Question

A buffer solution is prepared by mixing 0.1 mol of acetic acid (\( \mathrm{p}K_a = 4.74 \)) and 0.2 mol of sodium acetate in 1 L solution. What is the pH of the buffer?

• A. 4.44
• B. 5.04
• C. 4.74
• D. 5.74

Hint:

\textbf{Tip:} For weak acid–salt buffers, use the Henderson-Hasselbalch equation and remember \( \log 2 \approx 0.30 \).

Answer 1

The Correct Option is B

To determine the pH of the buffer solution, we use the Henderson-Hasselbalch equation:

\[ \text{pH} = \text{p}K_a + \log{\left(\frac{[\text{A}^-]}{[\text{HA}]}\right)} \]

Where:
\( \text{p}K_a = 4.74 \) for acetic acid,
\([\text{A}^-]\) = concentration of acetate ion \( = 0.2 \, \text{mol/L} \),
\([\text{HA}]\) = concentration of acetic acid \( = 0.1 \, \text{mol/L} \).

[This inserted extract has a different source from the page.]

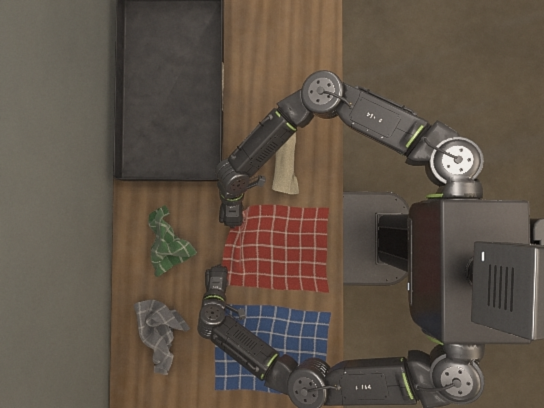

Substitute these values into the equation:

\[ \text{pH} = 4.74 + \log{\left(\frac{0.2}{0.1}\right)} \]

Simplify the expression:

\[ \text{pH} = 4.74 + \log{(2)} \]

Since \( \log{(2)} \approx 0.301 \):

\[ \text{pH} = 4.74 + 0.301 = 5.04 \]

Therefore, the pH of the buffer solution is 5.04.

Answer 2

To find the pH of the buffer solution, we use the Henderson-Hasselbalch equation, which is:

\( \mathrm{pH} = \mathrm{p}K_a + \log\left(\frac{[\text{base}]}{[\text{acid}]}\right) \)

In this problem, the base is sodium acetate, and the acid is acetic acid. The given values are:

• Amount of acetic acid = 0.1 mol
• Amount of sodium acetate = 0.2 mol
• Volume of the solution = 1 L

Since the volume is the same for both the acid and the base, their concentration ratios can be directly used in the equation. Thus, the concentrations become:

• \([\text{base}] = 0.2 \, \text{mol/L}\)
• \([\text{acid}] = 0.1 \, \text{mol/L}\)

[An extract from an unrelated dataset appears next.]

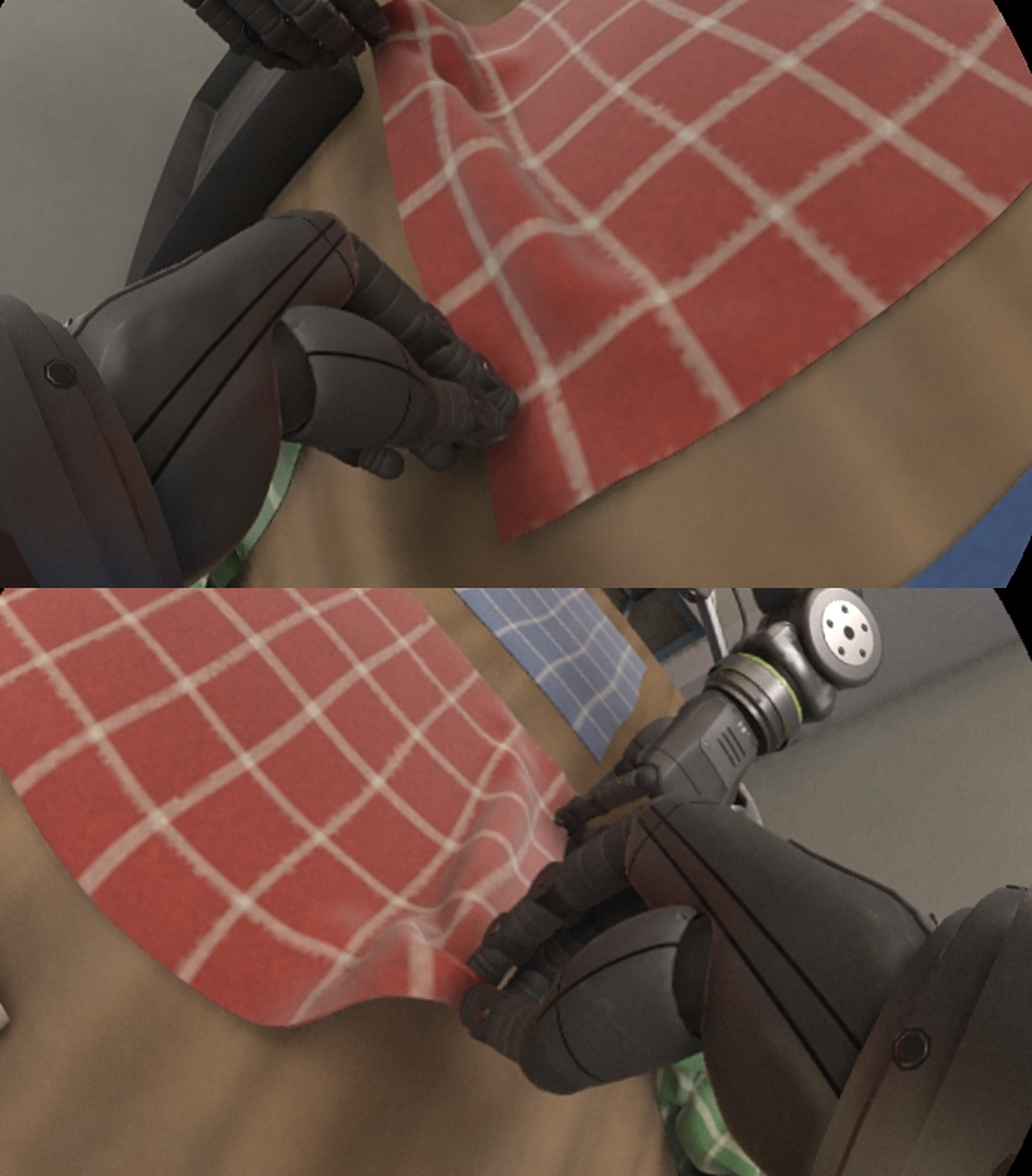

Substitute these values and the given \( \mathrm{p}K_a \) into the Henderson-Hasselbalch equation:

\( \mathrm{pH} = 4.74 + \log\left(\frac{0.2}{0.1}\right) \)

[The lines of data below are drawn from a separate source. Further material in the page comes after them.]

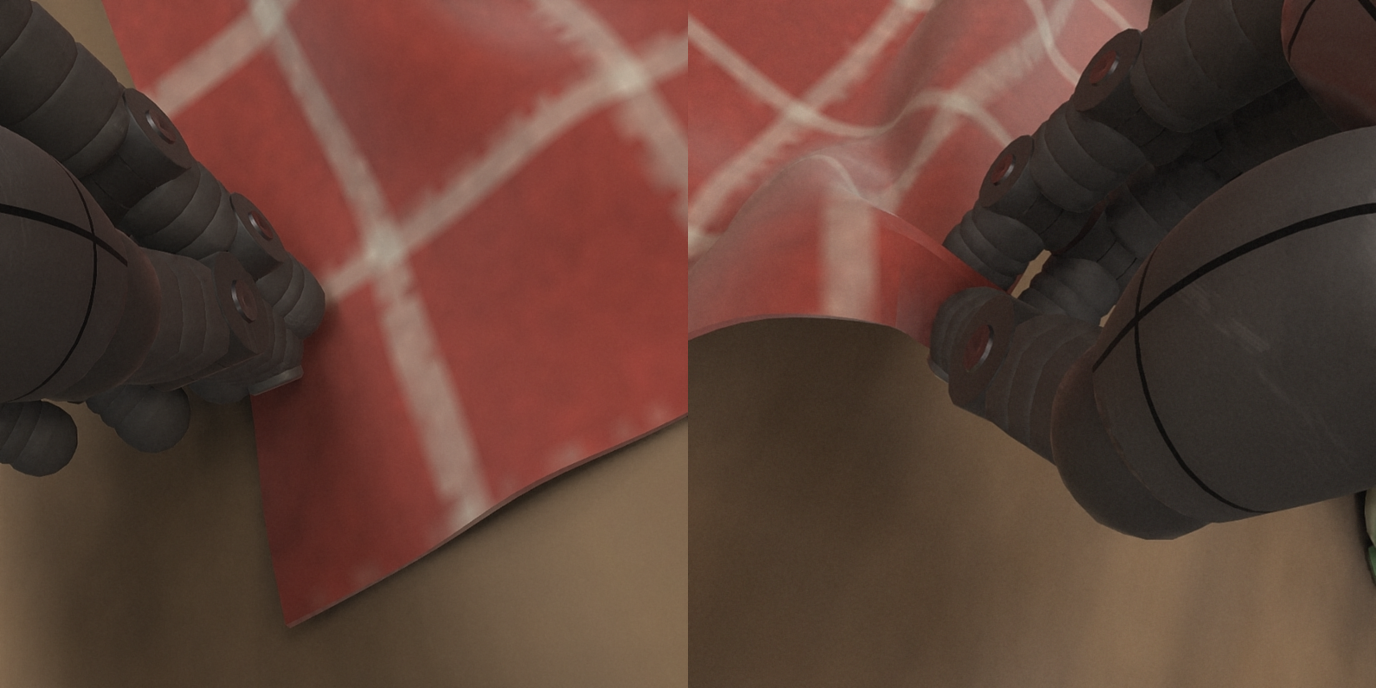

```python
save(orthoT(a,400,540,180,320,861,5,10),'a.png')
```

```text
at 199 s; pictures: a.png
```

Calculate the logarithmic part:

\( \log\left(\frac{0.2}{0.1}\right) = \log(2) \approx 0.301 \)

Plug this value back into the equation:

\( \mathrm{pH} = 4.74 + 0.301 = 5.041 \)

Therefore, the pH of the buffer solution is approximately \( 5.04 \), which corresponds to the correct answer.